What can be done? Technology and innovation may seem like the key to reviving productivity. After all, so much of our collective energy is focused on chasing the next device or app—and who can blame us? A single gadget can net a developer hundreds of millions of dollars, startups are sitting on mountains of cash and billionaires are popping up all over the place. Beyond that, decades of progress and international trade have lifted hundreds of millions out of poverty across the world and allowed advanced economies like Canada to become decidedly richer.

But take a step back for a second. Even with all of our groundbreaking technological advances, we haven’t cracked one per cent productivity growth on average since 2000. And even if what we have in store—driverless cars, artificial intelligence, smart farming or whatever—helps get that number up, the last 30 years have taught us that those gains are not a free lunch.

Many have been left behind in the name of progress and productivity. New innovations may create lots of jobs and huge amounts of wealth, but they often do so at the cost of disrupting entire sectors. Workers in industries like manufacturing, forestry and other traditional goods-producing sectors are at war with obsolescence. As a result, job losses, stagnant wages and rising inequality are now commonplace. It’s two steps forward, one step back.

Those steps backwards have real consequences on the economy and beyond. In my mind, economic disenfranchisement—and the anger that comes with it—is at least partly responsible for the global rise of populism and the leaders who weaponize that anger. That movement—just as much as low productivity growth itself—is now threatening Canada’s standard of living.

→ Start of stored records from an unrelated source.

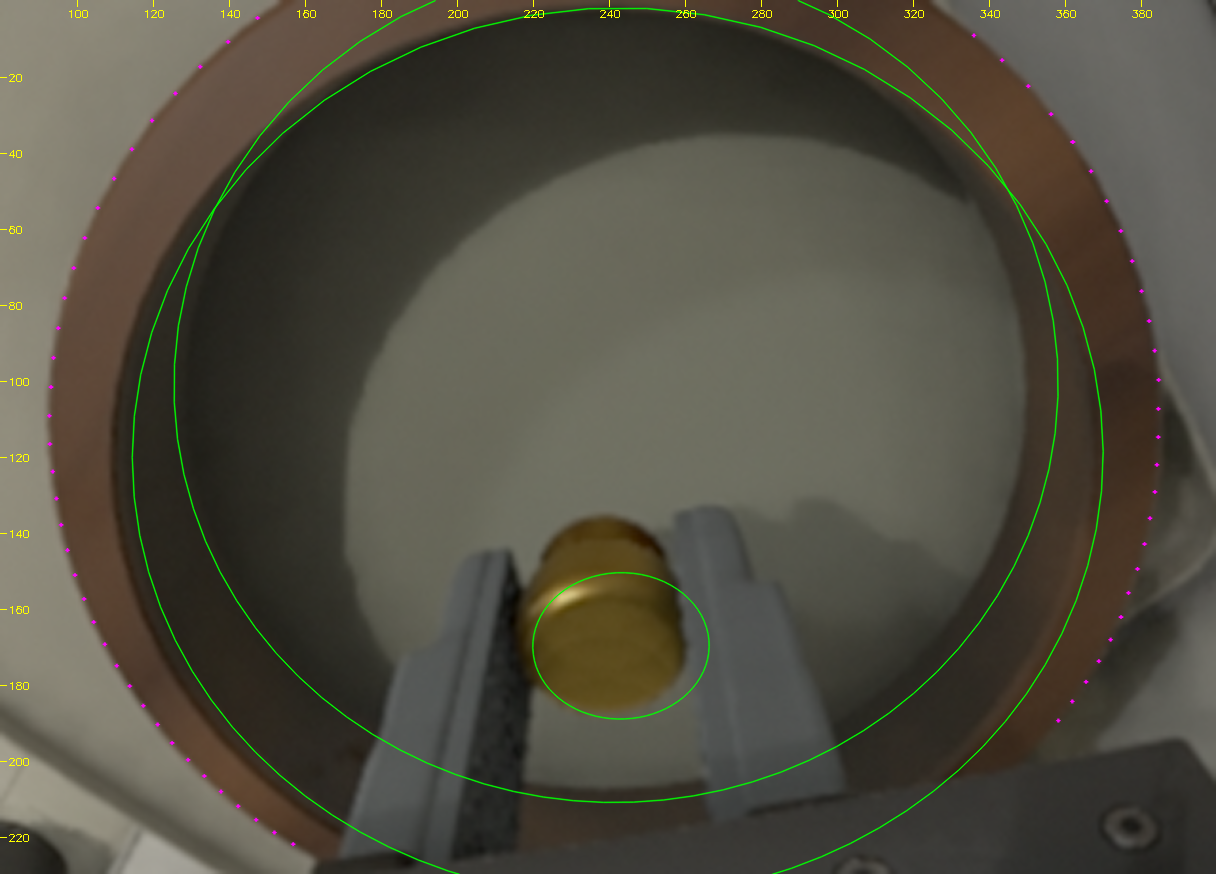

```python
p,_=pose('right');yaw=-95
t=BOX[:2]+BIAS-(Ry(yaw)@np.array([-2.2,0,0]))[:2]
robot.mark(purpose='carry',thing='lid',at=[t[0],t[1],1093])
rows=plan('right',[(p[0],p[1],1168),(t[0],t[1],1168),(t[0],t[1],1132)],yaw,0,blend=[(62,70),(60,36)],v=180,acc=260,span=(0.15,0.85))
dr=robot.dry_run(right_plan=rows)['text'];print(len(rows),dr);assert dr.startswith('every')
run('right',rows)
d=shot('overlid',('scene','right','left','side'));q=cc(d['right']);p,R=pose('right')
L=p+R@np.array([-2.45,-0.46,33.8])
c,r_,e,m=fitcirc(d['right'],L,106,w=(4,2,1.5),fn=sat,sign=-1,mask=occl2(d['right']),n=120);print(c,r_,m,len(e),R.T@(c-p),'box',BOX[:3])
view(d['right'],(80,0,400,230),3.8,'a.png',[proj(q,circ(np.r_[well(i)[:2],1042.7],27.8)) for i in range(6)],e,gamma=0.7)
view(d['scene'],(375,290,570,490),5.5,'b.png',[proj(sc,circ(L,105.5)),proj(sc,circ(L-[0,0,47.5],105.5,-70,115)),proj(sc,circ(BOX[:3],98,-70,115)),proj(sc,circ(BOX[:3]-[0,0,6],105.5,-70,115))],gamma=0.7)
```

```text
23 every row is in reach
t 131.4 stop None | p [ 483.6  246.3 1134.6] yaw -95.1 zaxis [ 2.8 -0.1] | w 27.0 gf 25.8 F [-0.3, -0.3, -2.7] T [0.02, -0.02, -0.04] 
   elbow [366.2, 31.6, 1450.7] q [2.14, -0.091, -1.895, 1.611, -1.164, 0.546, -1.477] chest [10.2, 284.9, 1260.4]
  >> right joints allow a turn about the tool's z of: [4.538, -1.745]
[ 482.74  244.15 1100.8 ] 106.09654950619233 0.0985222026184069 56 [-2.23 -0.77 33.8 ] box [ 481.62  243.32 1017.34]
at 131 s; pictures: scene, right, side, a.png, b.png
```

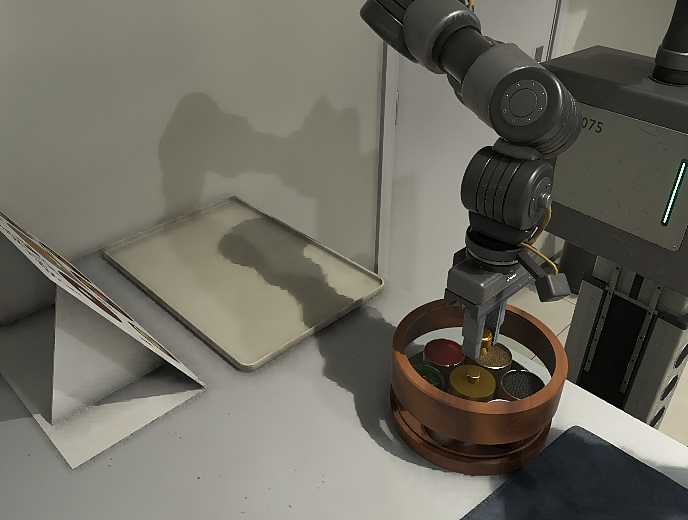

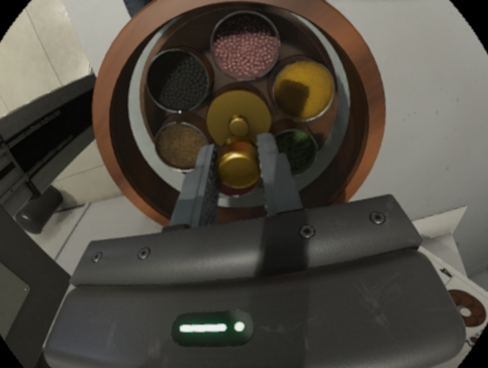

Productivity growth must be our collective imperative. Our well-being depends on it. But to blindly chase productivity without considering its potential negative consequences will simply lead to further deterioration of the systems and institutions that underpin our current prosperity. What we need now are sister programs designed to help people transition into the new economy and adapt to an ever-changing labour market: skills training, income supports, affordable childcare, flexible post-secondary education. We must realize that we can’t do things the way we’ve always done them—that simply would not be productive.